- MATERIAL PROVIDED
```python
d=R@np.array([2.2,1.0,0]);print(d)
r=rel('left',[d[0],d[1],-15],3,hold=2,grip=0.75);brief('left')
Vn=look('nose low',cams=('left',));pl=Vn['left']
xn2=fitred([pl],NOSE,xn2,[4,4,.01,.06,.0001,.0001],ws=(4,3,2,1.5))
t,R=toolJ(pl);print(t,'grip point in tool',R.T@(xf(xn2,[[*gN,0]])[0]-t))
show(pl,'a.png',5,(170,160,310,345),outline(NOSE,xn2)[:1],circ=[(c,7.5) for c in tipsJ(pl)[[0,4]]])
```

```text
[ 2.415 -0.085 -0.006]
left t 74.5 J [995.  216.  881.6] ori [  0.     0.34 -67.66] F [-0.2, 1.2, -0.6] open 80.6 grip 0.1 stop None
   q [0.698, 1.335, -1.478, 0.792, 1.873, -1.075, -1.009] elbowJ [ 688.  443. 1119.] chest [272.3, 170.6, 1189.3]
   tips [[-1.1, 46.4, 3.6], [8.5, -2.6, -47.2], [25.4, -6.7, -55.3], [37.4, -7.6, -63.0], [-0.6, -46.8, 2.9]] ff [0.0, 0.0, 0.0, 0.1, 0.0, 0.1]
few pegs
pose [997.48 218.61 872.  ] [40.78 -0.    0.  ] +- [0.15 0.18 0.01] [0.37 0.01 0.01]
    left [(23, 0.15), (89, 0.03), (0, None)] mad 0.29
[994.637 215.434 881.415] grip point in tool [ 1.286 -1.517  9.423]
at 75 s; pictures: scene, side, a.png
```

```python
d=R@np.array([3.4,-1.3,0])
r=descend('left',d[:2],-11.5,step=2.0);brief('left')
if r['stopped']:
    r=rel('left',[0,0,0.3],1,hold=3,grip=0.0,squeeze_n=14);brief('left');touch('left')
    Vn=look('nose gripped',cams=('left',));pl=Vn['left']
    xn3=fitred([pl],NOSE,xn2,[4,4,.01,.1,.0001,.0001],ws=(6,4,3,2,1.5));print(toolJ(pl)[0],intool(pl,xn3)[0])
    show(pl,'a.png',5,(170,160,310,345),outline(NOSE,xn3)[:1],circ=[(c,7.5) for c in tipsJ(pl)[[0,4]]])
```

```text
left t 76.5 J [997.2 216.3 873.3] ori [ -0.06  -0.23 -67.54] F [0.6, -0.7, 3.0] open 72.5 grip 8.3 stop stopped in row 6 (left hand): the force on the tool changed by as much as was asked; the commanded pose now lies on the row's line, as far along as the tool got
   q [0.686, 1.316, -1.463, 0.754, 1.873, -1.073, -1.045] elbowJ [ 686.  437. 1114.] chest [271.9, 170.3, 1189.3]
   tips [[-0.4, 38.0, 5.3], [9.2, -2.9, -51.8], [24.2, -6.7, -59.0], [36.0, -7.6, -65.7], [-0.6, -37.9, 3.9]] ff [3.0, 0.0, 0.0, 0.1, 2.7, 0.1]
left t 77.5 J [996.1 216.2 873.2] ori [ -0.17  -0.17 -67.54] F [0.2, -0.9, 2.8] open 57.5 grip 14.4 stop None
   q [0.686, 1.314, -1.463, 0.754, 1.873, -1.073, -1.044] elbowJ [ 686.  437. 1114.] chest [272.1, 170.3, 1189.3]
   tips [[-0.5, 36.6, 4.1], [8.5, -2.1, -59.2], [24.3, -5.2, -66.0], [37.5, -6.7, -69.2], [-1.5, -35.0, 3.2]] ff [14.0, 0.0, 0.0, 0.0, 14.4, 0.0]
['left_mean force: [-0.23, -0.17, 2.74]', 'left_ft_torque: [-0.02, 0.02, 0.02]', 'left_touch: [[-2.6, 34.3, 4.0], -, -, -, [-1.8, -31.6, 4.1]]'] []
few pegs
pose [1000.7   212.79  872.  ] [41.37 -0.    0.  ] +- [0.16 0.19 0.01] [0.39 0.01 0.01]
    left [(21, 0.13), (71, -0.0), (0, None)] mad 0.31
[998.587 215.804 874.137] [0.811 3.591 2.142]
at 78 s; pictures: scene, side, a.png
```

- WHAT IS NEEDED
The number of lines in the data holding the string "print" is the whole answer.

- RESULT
3